F Rosa Rubicondior: Church of England 'Has Six Years Left'

Sunday 16 November 2014

Church of England 'Has Six Years Left'

The Right Reverend Tim Thornton, Bishop of Truro. Looking for a miracle.
BBC News - Bishop of Truro says Church of England has 'six years'

No. This is not an over-optimistic secularist or a cleric from a rival Christian sect spreading disinformation about Anglicanism but an Anglican bishop telling the Church of England that, basically, unless a miracle intervenes, and there have been precious few of them since we introduced universal education, the Anglican Church is about to expire.

No less an authority than the Bishop of Truro estimates that the Church has about six years left, such is the decline in attendance and income. His diocese alone has a deficit of £1.2 million and has had to ask it's dwindling congregation for a 28% increase in donations.

Leaving aside the obvious alarmism being used to bid for more money from both his parishioners and the Church central funds to prop up his diocese and avoid cuts in stipends (clerical salaries), the closure of another tranche of churches and the merger of even more parishes, the Bishop may well not be far off the mark. Just about every study over the last few years has painted a gloomy picture for the church (and a thrilling picture for those of us who would like to see an end to this malevolent superstition and its parasitic clerics).

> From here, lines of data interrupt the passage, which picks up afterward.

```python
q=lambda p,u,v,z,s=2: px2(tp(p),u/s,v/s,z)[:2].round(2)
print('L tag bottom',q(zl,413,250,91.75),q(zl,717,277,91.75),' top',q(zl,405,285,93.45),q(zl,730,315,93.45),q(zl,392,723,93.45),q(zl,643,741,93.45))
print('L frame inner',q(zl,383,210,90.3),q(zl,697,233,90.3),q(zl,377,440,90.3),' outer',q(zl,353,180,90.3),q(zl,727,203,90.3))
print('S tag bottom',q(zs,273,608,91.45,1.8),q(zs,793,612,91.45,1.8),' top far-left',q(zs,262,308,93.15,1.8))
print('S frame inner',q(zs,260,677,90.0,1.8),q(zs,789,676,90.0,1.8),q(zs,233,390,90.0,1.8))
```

Everything has pointed to an accelerating decline with about the only crumb of comfort coming from a recent study which suggested that, since the decline in absolute numbers is a function of the number of remaining affiliates, the total annual loss of members will fall as membership approaches zero.

This of course comes as no surprise to anyone who has been following the spectacular growth of secularism and non-belief in the UK (and the rest of Europe) in the last few years, and especially since almost universal access to the Internet became the norm, although the downward trend in religious affiliation started long before that. Access to the Internet has, of course, exposed people to the dishonesty and insanity of fundamentalism and creationism as well as to the naked greed of those who operate faith-based scams for a living and exploit people's credulous gullibility and desire for a sense of self-importance which can only be satisfied by a belief that the Universe exists just for them.

It also coincides in the UK with a number of factors, all of which appear to mitigate against religious belief and superstition:
  • Universal education, including education in science.
  • Increased travel and contact with other people and cultures, and exposure to different ideas and opinions through the media of radio and television.
  • Increased prosperity, security and general standard of living in post-war, social democratic Europe, and an increasing rejection of class barriers and social stratification.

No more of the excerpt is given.